By Daniel Reasa
LEGO cylinders on a plate form a simplified model of a forest, and Prof. Stefano Gonella has experimentally shown that physical waves (analogous to earthquakes) can be guided along complex paths created with these LEGO structures. Gonella, Associate Professor in the Department of Civil, Environmental, and Geo-Engineering at the University of Minnesota, covered this in his talk in the Mechanics Seminar Series at UW-Madison, titled “Mechanics of Inter-Modal Tunneling in Nonlinear Metamaterials.”
Gonella’s research focuses on metamaterials, a class of materials that are designed to exhibit unusual properties as compared to something like a solid block of metal. These materials are often made of repeating unit cells, which in this case is a forest of LEGO cylinders on a plate. The cylinders don’t make the plate any stiffer, however, under dynamic loading the extra mass of the cylinders effects how waves propagate through the plate.
By adjusting the size of the cylinders, Gonella showed that he can create metamaterials that attenuate different wave frequencies. The wave attenuation can be spatially design by changing the cylinder arrangement on the base plate. Experimentally, Gonella created these structures out of cylindrical LEGO pieces on a flat LEGO baseplate. Stacking multiple cylindrical bricks allowed for the spectral (frequency) tuning of the setup, and spatial tuning was achieved by leaving paths without cylinders, creating undamped channels for waves energy to propagate.

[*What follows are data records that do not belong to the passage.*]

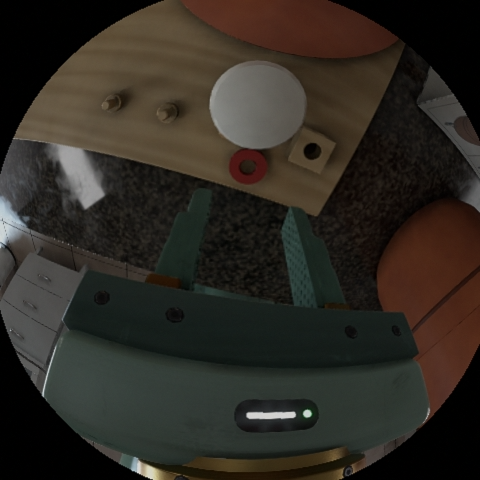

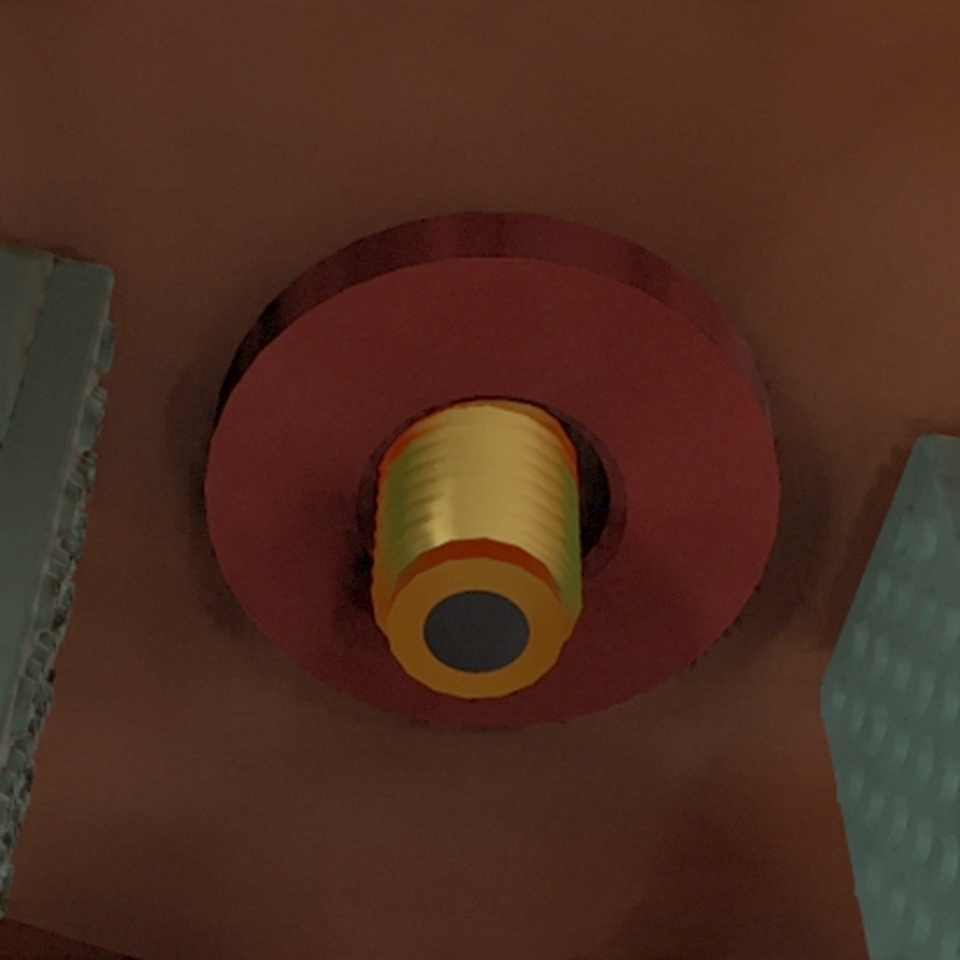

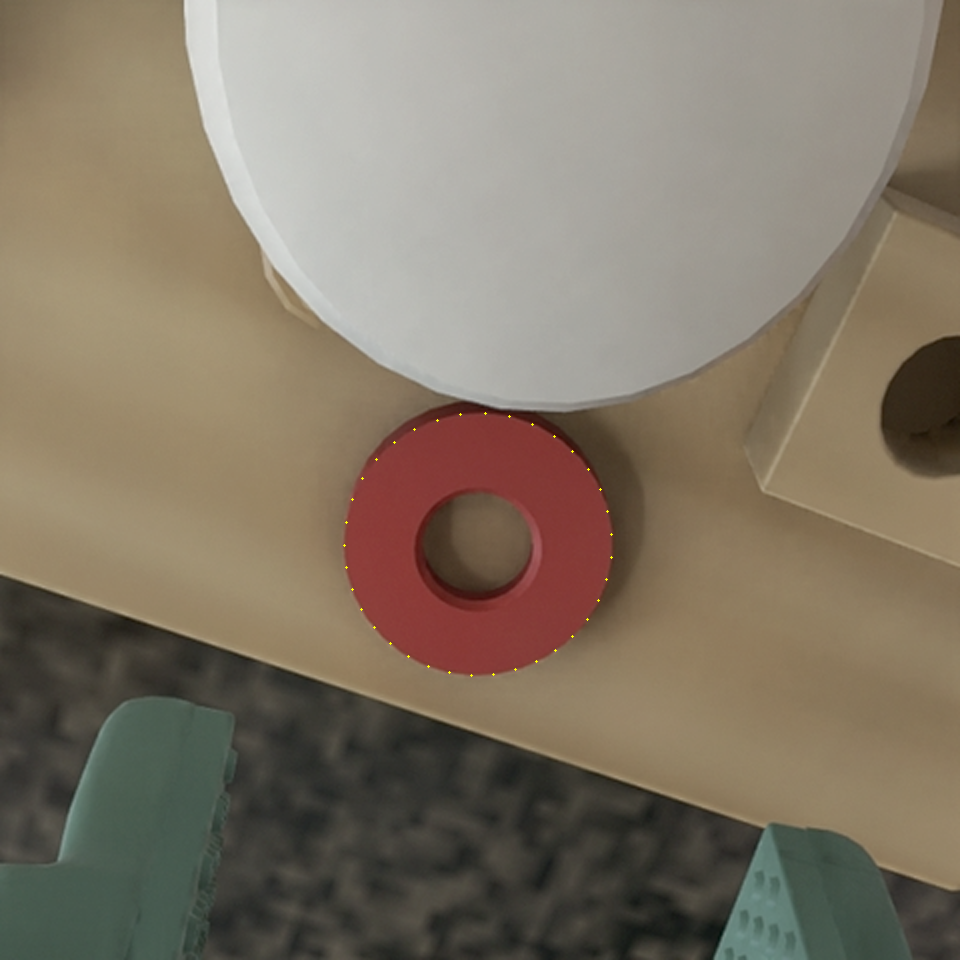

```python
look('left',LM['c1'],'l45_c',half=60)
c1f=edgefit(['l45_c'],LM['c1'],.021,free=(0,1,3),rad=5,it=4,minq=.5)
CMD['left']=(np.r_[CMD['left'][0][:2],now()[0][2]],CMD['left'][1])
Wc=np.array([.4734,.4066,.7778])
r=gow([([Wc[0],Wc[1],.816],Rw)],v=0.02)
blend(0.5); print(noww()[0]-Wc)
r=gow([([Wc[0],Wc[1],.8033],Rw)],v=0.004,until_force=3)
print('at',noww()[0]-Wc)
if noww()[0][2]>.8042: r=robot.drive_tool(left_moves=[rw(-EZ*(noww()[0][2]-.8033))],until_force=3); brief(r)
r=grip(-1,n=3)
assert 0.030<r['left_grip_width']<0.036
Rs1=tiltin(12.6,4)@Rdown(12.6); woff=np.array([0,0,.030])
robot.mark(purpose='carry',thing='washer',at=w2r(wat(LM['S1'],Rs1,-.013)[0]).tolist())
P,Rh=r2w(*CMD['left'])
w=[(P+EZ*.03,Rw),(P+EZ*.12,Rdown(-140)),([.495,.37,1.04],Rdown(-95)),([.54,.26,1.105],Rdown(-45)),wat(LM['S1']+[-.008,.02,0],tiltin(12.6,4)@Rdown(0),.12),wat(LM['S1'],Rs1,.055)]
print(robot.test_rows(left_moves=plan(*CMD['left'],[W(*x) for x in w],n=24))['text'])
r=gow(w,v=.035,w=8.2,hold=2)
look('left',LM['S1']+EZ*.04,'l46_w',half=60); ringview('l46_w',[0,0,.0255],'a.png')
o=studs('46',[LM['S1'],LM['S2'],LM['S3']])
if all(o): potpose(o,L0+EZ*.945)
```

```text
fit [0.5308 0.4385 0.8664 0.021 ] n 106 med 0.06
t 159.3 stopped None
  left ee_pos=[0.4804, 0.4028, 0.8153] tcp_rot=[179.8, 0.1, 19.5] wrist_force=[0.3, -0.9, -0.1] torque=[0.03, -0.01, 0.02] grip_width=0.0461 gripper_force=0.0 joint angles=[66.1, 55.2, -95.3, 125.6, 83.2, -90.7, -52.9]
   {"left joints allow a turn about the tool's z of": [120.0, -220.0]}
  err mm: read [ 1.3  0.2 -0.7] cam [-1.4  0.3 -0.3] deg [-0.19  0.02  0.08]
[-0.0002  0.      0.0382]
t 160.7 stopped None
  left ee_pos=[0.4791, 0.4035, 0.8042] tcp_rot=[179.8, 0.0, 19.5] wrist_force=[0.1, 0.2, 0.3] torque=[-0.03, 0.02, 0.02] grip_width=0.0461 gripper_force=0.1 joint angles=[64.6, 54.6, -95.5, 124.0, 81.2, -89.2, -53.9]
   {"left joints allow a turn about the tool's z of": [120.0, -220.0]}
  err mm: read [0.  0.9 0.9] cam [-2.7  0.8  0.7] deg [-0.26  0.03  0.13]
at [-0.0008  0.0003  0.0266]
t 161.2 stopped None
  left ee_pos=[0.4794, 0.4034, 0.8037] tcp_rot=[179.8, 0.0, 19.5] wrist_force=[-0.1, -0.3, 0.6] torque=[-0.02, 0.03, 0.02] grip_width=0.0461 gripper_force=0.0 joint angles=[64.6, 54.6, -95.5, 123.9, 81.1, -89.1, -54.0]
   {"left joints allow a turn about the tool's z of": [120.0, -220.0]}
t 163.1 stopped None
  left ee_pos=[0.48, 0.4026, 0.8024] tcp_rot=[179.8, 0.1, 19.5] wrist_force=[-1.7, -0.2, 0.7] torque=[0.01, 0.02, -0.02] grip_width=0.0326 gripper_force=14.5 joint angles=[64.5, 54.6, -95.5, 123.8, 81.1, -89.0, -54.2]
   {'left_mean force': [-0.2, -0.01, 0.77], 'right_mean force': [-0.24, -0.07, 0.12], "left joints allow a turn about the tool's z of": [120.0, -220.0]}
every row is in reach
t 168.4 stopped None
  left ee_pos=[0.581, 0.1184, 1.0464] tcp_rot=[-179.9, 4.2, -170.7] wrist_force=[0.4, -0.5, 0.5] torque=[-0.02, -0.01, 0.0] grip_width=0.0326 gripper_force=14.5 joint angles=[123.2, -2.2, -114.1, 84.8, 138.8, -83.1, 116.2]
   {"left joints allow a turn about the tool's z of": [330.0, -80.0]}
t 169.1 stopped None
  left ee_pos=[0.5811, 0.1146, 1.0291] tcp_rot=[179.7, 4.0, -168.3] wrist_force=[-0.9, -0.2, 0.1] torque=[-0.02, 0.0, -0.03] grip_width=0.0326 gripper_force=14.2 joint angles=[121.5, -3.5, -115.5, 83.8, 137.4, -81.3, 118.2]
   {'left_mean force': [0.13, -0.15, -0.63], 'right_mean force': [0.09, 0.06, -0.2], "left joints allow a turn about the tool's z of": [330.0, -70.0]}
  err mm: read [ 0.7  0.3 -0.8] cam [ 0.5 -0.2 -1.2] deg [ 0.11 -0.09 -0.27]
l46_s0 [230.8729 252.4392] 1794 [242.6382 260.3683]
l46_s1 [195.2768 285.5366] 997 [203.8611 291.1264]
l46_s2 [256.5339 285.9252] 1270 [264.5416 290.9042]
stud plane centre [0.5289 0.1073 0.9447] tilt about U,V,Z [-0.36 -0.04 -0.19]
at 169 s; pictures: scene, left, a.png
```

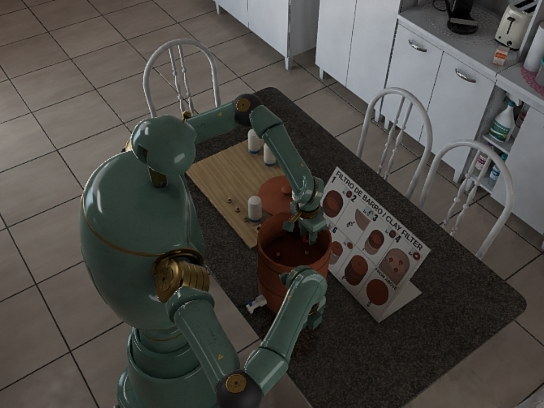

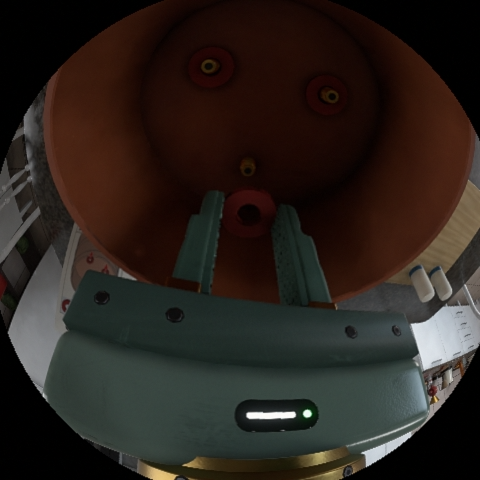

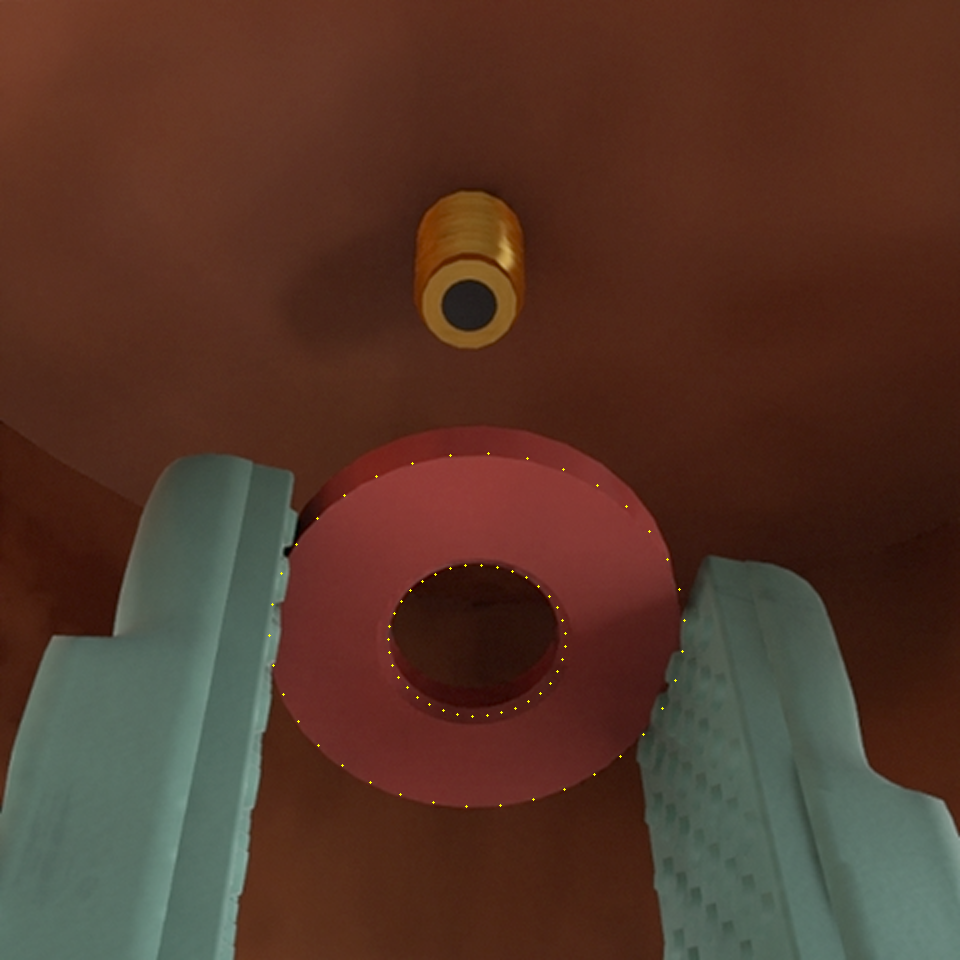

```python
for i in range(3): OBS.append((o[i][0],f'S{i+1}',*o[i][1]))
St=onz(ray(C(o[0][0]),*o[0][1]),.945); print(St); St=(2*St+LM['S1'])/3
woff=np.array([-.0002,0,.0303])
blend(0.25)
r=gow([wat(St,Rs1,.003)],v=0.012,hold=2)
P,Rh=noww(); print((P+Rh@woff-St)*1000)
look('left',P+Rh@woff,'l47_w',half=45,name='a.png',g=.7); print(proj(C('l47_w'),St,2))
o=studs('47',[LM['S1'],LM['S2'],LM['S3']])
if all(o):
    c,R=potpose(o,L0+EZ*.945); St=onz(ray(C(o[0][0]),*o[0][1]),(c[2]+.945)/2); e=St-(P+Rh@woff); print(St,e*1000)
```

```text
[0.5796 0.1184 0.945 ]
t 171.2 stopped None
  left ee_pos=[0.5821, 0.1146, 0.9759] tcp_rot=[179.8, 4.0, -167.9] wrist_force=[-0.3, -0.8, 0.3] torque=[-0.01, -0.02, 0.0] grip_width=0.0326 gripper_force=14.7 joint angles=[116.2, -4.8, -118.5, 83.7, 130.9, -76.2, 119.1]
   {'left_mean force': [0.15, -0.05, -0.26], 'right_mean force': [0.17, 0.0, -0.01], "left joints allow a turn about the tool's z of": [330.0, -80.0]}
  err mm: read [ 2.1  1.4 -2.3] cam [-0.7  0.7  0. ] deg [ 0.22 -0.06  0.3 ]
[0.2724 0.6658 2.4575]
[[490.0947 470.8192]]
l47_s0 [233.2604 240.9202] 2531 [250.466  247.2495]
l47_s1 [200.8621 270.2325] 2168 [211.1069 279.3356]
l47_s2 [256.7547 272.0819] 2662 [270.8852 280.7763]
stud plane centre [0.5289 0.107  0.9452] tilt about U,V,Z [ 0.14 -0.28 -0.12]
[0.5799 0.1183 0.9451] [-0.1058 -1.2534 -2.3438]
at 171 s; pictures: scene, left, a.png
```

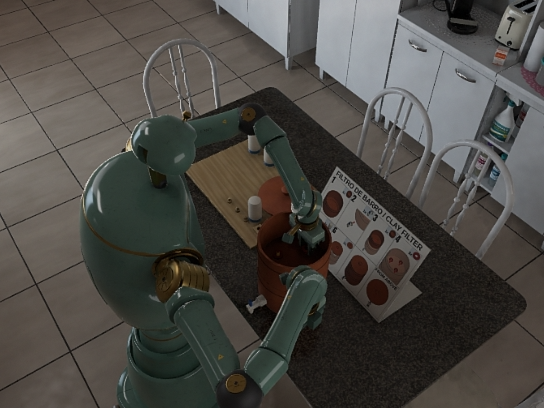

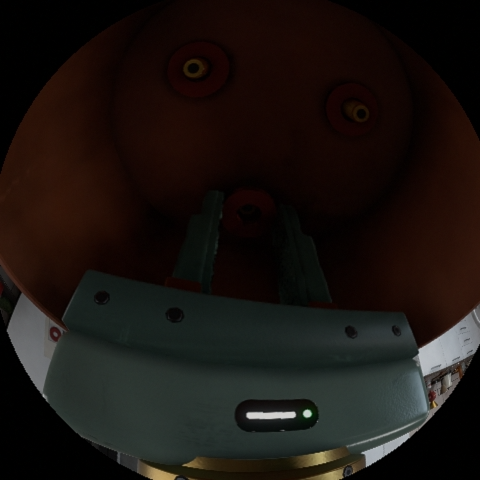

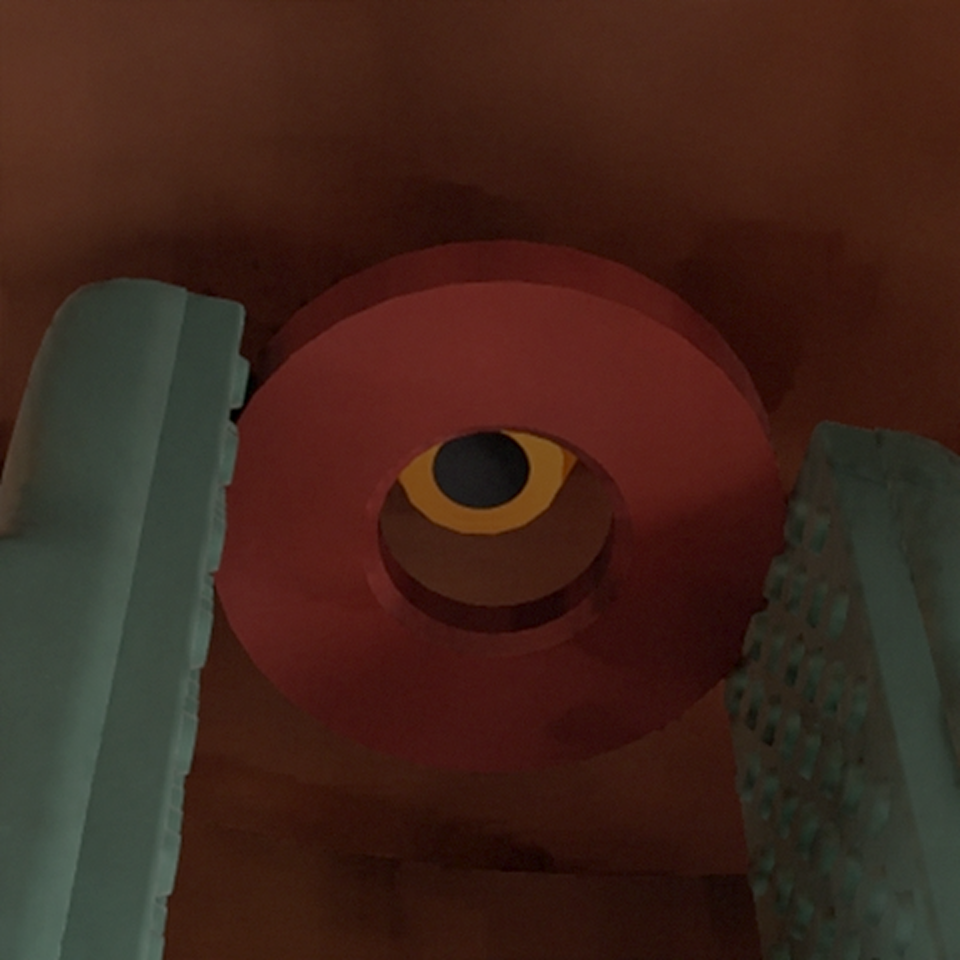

Gonella excited this setup with a shaker, and measured the resultant vibrations using laser vibrometers that measured the microscopic motion of the plate. Real world structures won’t be built out of LEGO pieces, but the results confirmed both the spectral and spatial damping properties of the metamaterial, as waves only existed in the undamped areas at the predicted frequencies. In the end, this was a strong proof of concept for a versatile experimental setup showing that wave energy at desired frequencies can be concentrated in desired locations through the design of the metamaterial.